The magic in the books is counterbalanced by aspects of realism when it comes to the kids’ personalities--it's not a cartoon. That’s especially true when it comes to bullying. Note that the twins seem to be considered good-natured pranksters even after causing physical injury, while James is a villain for turning Snape upside-down to show his underwear. I think there's an important point in that. When JKR goes over the top, it's more likely to be through violence (Umbridge getting trampled, Draco getting bounced, Neville being tossed out of windows, Ron belching slugs, D/C/G knocked unconscious and slugified). Humiliation, otoh, tends to be dealt with more realistically. Given the choice, I think most boys would prefer to be punched in the nose than show the school their underwear. Just look at how Harry reacts to Snape--Snape, his enemy!--having that done to him. It's also what the DEs do to Muggles. Humiliation is a serious business in this universe. Snape wasn't hurt by the Prank, yet he's still furious about it because, imo, he was humiliated, just as he was in the Pensieve (more than once--he's laughed at on his broom). At the end of OotP Ernie regrets not being allowed to stay for the real fun with Malfoy—the humiliation of his being discovered by his mother. Here even JKR turns away, and allows him his privacy.

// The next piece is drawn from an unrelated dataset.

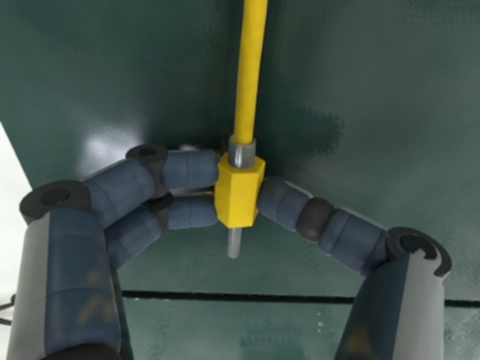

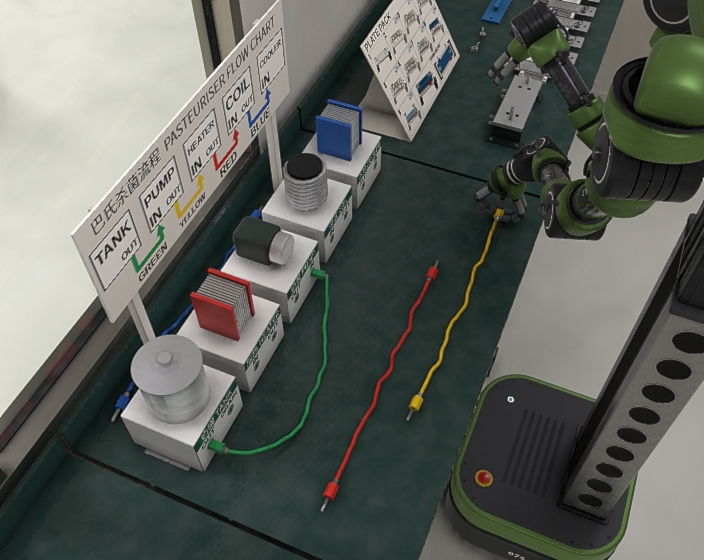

The Pensieve scene works because humiliation is real and always has been. JKR knows better than to cross lines like that-and there are lines. To use a personal example, I once wrote a licensed book where a boy had to be humiliated. My partner and I asked a guy--what's the worst humiliation a boy could suffer? Without hesitation he said, "Pull his pants down in front of everyone." So we had this done to him by accident (he was playing football and in tackling him another player accidentally pantsed him). The owners of the characters, who rarely had a problem with what we did, rightly objected: Too humiliating, they said. He couldn't recover from that. So we changed it to a first grade girl managing to tackle him by grabbing his legs--that was perfect. Humiliating, yes, but not the violation of pantsing in public. And this in a book that came closer to cartoon than the HP books ever do.

My point there is just that I think JKR is using a traditionally boy (human, really) mindset there, and I wonder why the movies are so incapable of recreating it, particularly since the screenwriter is a man. I just don't feel like the realism of the characters appears on screen--hence my sudden vision of a more respectful 1940s version that knew what to do with the values Harry and his friends strive for. I hesitate to use the term "dumbed down" for the movies because that's such an easy dismissal of every adaptation. Perhaps a better word is "aged down." Because it seems like the real dark issues of growing up and human nature are cut out in favor of the more familiar modern platitudes about bigotry, girl power and sharing your feelings.

The types I envisioned in the B&W HP movie (bossy, brainy and bewilderingly female; funny, easy-going, brave and loyal, and scruffy orphan personification of English valor.") seem to be a problem for SK. Instead we have Hermione the girl who must beat everyone at everything because girls are better in their spunky way. Ron is comic relief. (I think Ron fans have a valid point about his important line being given to Hermione that goes beyond the fangirling). Harry is made to emote in ways no boy should be asked to emote. The MWPP friendship is tossed in favor of Remus waxing rhapsodic on Lily Potter, Harry's mother, whom he should be glad to know he is like. Why this change? Honestly, it seems part of this whole aging down-we're not ready to deal with the men yet, so let's go for the childhood sentiment of how much Mummy loves you.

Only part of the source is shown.